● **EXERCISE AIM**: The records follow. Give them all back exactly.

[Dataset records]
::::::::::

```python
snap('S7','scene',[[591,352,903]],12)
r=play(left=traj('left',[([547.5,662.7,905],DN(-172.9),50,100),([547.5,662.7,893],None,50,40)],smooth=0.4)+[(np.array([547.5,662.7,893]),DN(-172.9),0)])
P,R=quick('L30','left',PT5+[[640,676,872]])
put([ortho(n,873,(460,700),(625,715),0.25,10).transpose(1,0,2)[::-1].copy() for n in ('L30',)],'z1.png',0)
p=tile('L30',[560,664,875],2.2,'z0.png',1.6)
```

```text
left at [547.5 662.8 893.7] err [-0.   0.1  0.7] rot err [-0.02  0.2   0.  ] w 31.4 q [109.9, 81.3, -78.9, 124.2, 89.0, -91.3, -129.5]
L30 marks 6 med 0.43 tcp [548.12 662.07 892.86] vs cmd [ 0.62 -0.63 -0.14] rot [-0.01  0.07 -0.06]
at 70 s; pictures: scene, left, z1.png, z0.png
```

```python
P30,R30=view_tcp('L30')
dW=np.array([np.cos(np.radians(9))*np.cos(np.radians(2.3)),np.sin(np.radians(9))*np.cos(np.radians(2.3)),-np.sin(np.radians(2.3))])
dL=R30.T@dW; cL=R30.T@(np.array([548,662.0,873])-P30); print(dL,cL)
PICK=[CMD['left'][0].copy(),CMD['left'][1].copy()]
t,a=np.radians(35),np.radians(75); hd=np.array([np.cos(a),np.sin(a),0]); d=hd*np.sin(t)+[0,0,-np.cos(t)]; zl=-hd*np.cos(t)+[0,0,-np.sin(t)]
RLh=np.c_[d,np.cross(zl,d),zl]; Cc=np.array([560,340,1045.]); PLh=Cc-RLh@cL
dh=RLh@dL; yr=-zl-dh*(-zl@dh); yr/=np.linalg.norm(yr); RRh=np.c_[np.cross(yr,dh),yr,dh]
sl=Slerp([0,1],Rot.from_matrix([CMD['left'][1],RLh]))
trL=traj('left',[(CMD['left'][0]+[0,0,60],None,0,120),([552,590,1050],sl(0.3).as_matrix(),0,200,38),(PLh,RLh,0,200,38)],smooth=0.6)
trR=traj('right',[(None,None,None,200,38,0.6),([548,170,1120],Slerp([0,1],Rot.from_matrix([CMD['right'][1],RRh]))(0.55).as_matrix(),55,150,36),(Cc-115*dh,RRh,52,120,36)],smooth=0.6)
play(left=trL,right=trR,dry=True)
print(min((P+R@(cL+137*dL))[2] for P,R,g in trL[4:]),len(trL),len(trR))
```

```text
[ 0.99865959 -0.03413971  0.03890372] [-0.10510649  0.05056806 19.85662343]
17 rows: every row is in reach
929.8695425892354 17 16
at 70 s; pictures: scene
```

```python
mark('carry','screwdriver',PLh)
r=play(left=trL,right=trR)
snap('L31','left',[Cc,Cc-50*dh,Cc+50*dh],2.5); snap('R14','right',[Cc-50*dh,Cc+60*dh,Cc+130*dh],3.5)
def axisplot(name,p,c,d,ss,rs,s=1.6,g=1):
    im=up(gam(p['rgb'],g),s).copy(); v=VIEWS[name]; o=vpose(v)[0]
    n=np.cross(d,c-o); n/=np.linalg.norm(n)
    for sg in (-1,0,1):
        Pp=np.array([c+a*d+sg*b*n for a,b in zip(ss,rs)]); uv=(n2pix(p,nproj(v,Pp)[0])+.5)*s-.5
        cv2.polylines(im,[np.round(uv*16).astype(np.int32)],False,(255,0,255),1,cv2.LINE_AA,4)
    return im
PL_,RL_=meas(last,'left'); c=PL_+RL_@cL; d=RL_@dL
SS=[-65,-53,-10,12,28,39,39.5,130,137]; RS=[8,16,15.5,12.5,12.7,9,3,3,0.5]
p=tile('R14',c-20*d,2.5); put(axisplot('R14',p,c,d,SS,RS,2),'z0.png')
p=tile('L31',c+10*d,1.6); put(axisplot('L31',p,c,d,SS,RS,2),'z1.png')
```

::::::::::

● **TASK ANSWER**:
```python
snap('S7','scene',[[591,352,903]],12)
r=play(left=traj('left',[([547.5,662.7,905],DN(-172.9),50,100),([547.5,662.7,893],None,50,40)],smooth=0.4)+[(np.array([547.5,662.7,893]),DN(-172.9),0)])
P,R=quick('L30','left',PT5+[[640,676,872]])
put([ortho(n,873,(460,700),(625,715),0.25,10).transpose(1,0,2)[::-1].copy() for n in ('L30',)],'z1.png',0)
p=tile('L30',[560,664,875],2.2,'z0.png',1.6)
```

```text
left at [547.5 662.8 893.7] err [-0.   0.1  0.7] rot err [-0.02  0.2   0.  ] w 31.4 q [109.9, 81.3, -78.9, 124.2, 89.0, -91.3, -129.5]
L30 marks 6 med 0.43 tcp [548.12 662.07 892.86] vs cmd [ 0.62 -0.63 -0.14] rot [-0.01  0.07 -0.06]
at 70 s; pictures: scene, left, z1.png, z0.png
```

```python
P30,R30=view_tcp('L30')
dW=np.array([np.cos(np.radians(9))*np.cos(np.radians(2.3)),np.sin(np.radians(9))*np.cos(np.radians(2.3)),-np.sin(np.radians(2.3))])
dL=R30.T@dW; cL=R30.T@(np.array([548,662.0,873])-P30); print(dL,cL)
PICK=[CMD['left'][0].copy(),CMD['left'][1].copy()]
t,a=np.radians(35),np.radians(75); hd=np.array([np.cos(a),np.sin(a),0]); d=hd*np.sin(t)+[0,0,-np.cos(t)]; zl=-hd*np.cos(t)+[0,0,-np.sin(t)]
RLh=np.c_[d,np.cross(zl,d),zl]; Cc=np.array([560,340,1045.]); PLh=Cc-RLh@cL
dh=RLh@dL; yr=-zl-dh*(-zl@dh); yr/=np.linalg.norm(yr); RRh=np.c_[np.cross(yr,dh),yr,dh]
sl=Slerp([0,1],Rot.from_matrix([CMD['left'][1],RLh]))
trL=traj('left',[(CMD['left'][0]+[0,0,60],None,0,120),([552,590,1050],sl(0.3).as_matrix(),0,200,38),(PLh,RLh,0,200,38)],smooth=0.6)
trR=traj('right',[(None,None,None,200,38,0.6),([548,170,1120],Slerp([0,1],Rot.from_matrix([CMD['right'][1],RRh]))(0.55).as_matrix(),55,150,36),(Cc-115*dh,RRh,52,120,36)],smooth=0.6)
play(left=trL,right=trR,dry=True)
print(min((P+R@(cL+137*dL))[2] for P,R,g in trL[4:]),len(trL),len(trR))
```

```text
[ 0.99865959 -0.03413971  0.03890372] [-0.10510649  0.05056806 19.85662343]
17 rows: every row is in reach
929.8695425892354 17 16
at 70 s; pictures: scene
```

```python
mark('carry','screwdriver',PLh)
r=play(left=trL,right=trR)
snap('L31','left',[Cc,Cc-50*dh,Cc+50*dh],2.5); snap('R14','right',[Cc-50*dh,Cc+60*dh,Cc+130*dh],3.5)
def axisplot(name,p,c,d,ss,rs,s=1.6,g=1):
    im=up(gam(p['rgb'],g),s).copy(); v=VIEWS[name]; o=vpose(v)[0]
    n=np.cross(d,c-o); n/=np.linalg.norm(n)
    for sg in (-1,0,1):
        Pp=np.array([c+a*d+sg*b*n for a,b in zip(ss,rs)]); uv=(n2pix(p,nproj(v,Pp)[0])+.5)*s-.5
        cv2.polylines(im,[np.round(uv*16).astype(np.int32)],False,(255,0,255),1,cv2.LINE_AA,4)
    return im
PL_,RL_=meas(last,'left'); c=PL_+RL_@cL; d=RL_@dL
SS=[-65,-53,-10,12,28,39,39.5,130,137]; RS=[8,16,15.5,12.5,12.7,9,3,3,0.5]
p=tile('R14',c-20*d,2.5); put(axisplot('R14',p,c,d,SS,RS,2),'z0.png')
p=tile('L31',c+10*d,1.6); put(axisplot('L31',p,c,d,SS,RS,2),'z1.png')
```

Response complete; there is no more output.